General

Sebuah harapan

Natal…

Seharusnya ada damai, seharusnya ada sukacita, dan seharusnya ada kehangatan dalam hati.. Namun, malam ini aku merasa sepi, dingin, dan kosong.. Kenapa ya, Tuhan?

Baru saja aku kembali dari ibadah malam Natal di gerejaku di kota asalku, dan pesan yang disampaikan disana adalah bagaimana makna Natal seharusnya direnungkan, bagaimana Natal seharusnya disambut, bagaimana Natal seharusnya dirayakan..

Bagaimana hati kita seharusnya terfokus dalam menyambut Natal..

Tapi hatiku teralihkan pada sesuatu yang lain, sesuatu yang belum sepenuhnya usai, sesuatu yang masih melekat walau tak lagi seerat dahulu..

Sesuatu yang sudah tidak berharga lagi..

Bahkan, sesuatu yang Tuhan sudah ambil dengan tanganNya sendiri dari hidupku, dari hatiku..

Teringat dua tahun yang lalu semuanya tidak seperti ini.. Selalu ada sesuatu yang membuatku selalu menanti-nanti suatu masa khusus dimana hati ini bisa merasakan degupan jantung yang begitu bahagia.. Sesuatu yang membuatku menjadi semangat ketika pagi hari aku terbangun, karena ada impianku menanti diseberang genggamanku.. Dan ketika aku melihat sekitarku dari tempat duduk di gerejaku, sekilas aku teringat akan sosok kami berdua yang saling berdekatan, berbincang, dan hangat ditengah-tengah serbuan masalah yang berdiri dibelakang bayangan kami..

Dan air mata membendung di dalam hati ini.. Tercurahkan ketika aku seorang diri, ketika tak seorangpun dapat memandangku, ketika aku bersembunyi dari balik kegelapan, memandang kilauan cahaya kecil dari genggaman jemariku saat disenandungkannya lagu tema nata, the silent night..

Ah, aku lesu begini..

Tapi aku tahu bahwa cahaya kecil itu adalah sebuah harapan.. Aku telah melewati masa-masa kegelapan tersebut, masa dimana aku tidak dapat berbuat hal lain selain menghukum diriku sendiri dengan segala hal yang tidak pantas dilakukan.. Masa dimana aku terlalu putus asa untuk menjalani apa pun yang harus aku jalani.. Di tengah-tengah kemarahanku, kekecewaanku, kepedihanku, kepahitanku, ternyata hatiku masih menyimpan sebuah harapan yang aku kira aku sudah buang ketika aku berjalan ditengah kegelapan hidupku..

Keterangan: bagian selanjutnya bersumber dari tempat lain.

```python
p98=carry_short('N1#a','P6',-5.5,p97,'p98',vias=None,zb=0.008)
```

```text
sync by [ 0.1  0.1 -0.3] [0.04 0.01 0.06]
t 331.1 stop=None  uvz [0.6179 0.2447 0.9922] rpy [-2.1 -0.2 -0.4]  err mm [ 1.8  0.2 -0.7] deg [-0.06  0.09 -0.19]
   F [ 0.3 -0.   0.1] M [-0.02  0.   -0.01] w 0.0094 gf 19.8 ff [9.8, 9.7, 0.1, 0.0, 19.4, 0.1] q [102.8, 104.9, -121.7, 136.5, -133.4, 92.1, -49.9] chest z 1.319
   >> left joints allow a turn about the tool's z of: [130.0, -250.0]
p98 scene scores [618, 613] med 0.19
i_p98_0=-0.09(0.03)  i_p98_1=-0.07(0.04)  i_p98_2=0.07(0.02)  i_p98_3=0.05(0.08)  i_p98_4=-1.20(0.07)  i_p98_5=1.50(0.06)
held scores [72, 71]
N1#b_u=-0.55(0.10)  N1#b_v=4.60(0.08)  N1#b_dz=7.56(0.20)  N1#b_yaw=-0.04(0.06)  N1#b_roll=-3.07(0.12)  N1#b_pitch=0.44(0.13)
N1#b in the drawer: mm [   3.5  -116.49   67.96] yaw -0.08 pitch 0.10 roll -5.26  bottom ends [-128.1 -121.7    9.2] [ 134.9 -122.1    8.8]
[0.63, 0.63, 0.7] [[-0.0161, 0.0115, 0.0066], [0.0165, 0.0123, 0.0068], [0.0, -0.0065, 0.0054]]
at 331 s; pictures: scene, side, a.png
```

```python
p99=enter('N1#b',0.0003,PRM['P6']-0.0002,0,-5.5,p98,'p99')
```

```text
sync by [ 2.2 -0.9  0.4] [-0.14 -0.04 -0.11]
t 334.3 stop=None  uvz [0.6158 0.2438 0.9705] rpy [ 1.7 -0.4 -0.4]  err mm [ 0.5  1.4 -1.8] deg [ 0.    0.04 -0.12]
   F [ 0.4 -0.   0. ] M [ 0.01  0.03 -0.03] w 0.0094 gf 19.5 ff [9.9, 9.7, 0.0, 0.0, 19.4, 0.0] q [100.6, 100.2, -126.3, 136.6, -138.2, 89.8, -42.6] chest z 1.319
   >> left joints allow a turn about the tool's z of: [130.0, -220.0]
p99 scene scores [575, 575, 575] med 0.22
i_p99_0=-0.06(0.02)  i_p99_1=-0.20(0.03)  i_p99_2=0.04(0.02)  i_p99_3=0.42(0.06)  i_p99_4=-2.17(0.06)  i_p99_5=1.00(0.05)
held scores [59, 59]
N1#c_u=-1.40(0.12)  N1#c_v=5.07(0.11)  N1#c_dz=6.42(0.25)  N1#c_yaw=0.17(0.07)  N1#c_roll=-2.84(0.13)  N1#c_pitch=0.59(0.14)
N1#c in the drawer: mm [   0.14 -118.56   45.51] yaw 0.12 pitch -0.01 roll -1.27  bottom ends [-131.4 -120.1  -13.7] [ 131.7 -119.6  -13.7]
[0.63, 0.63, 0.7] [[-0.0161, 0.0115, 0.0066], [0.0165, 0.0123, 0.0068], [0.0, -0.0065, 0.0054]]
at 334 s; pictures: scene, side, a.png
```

Bahwa Tuhan selalu berbicara dengan lembut langsung ke lubuk hatiku..

Tuhan tidak pernah tertidur.. Dia masih dan selalu hadir..

Kemudian aku berdoa dalam masa hening yang diberikan.. Berdoa meminta sebuah kebahagiaan akan cinta kasih ketika aku melihat sepasang pria dan wanita saling berpelukan saat pendeta gerejaku berdoa untuk kami semua secara umum.. Kerinduanku, harapanku, dan impianku, dicintai dengan layak.. Bukan lagi mencintai karena memohon penghormatan.. Biar aku dicintai lebih dari aku mencintai dengan orang-orang yang lebih layak lagi untuk aku cintai..

Dan segalanya telah berubah dalam waktu yang begitu singkat..

Tuhan, maaf jika Natal kali ini aku masih menangis sedih, masih merasa kesepian, padahal Engkau lahir dan hadir merasakan segala hal yang manusia rasakan.. Tapi terima kasih juga, Tuhan, karena Tuhan selalu mendengar, selalu melihat, dan selalu mengerti segala hal yang aku rasakan, segala tangis yang aku tumpahkan ke dalam cawanMu..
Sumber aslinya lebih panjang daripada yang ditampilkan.